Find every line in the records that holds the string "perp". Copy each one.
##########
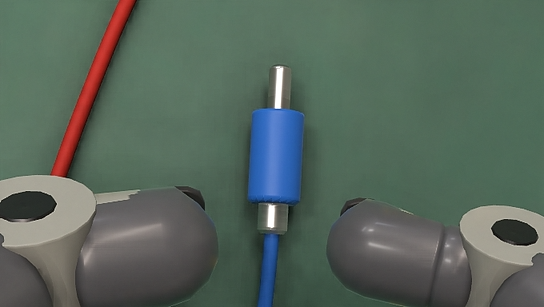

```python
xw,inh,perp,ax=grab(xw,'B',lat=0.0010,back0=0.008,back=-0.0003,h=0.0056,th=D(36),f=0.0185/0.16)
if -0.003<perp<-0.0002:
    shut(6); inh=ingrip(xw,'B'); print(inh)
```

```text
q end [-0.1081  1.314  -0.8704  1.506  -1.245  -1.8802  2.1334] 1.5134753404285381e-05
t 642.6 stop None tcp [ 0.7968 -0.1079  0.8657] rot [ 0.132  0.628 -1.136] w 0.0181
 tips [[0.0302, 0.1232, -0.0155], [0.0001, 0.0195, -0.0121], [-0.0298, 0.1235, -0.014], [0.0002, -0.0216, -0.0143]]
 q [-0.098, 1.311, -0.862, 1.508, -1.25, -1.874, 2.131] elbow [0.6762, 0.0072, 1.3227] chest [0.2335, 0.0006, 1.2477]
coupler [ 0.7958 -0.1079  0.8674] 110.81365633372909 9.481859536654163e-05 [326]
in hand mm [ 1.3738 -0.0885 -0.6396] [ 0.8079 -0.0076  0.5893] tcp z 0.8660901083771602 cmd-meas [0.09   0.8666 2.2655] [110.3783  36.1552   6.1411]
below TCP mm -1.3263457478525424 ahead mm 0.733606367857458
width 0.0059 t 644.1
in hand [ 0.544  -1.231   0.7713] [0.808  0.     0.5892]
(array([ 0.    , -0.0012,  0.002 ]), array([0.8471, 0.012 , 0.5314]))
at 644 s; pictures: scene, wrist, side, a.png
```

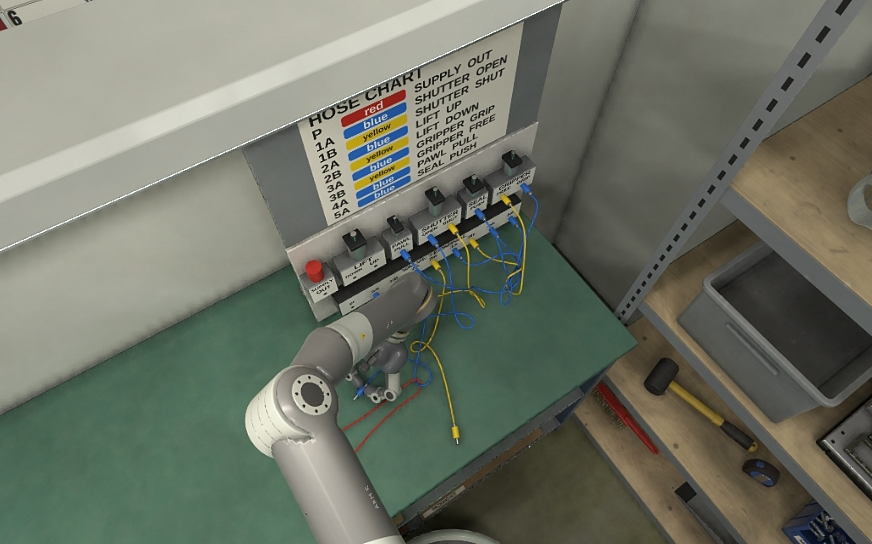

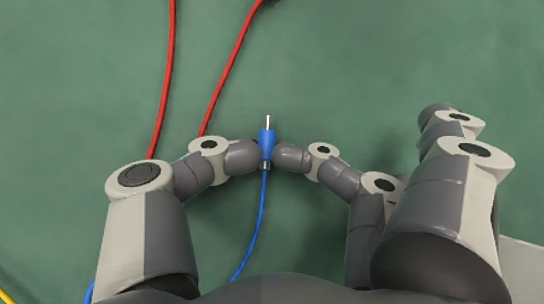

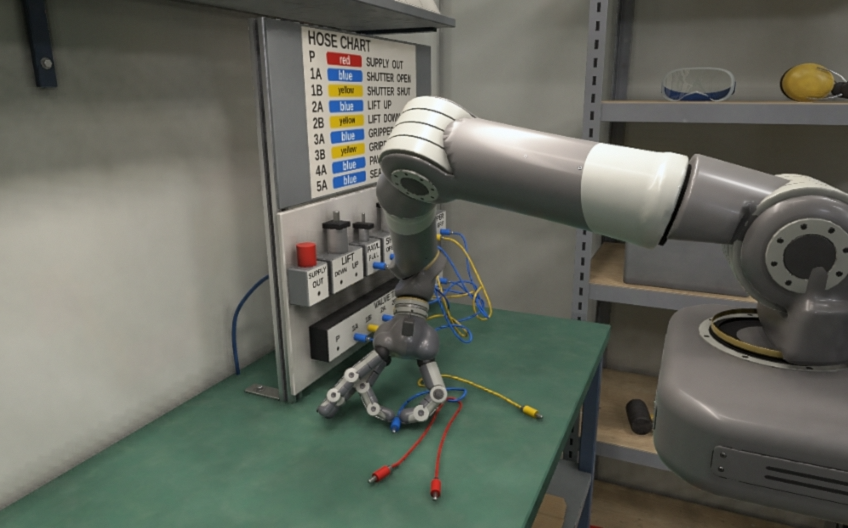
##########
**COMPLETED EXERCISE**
xw,inh,perp,ax=grab(xw,'B',lat=0.0010,back0=0.008,back=-0.0003,h=0.0056,th=D(36),f=0.0185/0.16)
if -0.003<perp<-0.0002:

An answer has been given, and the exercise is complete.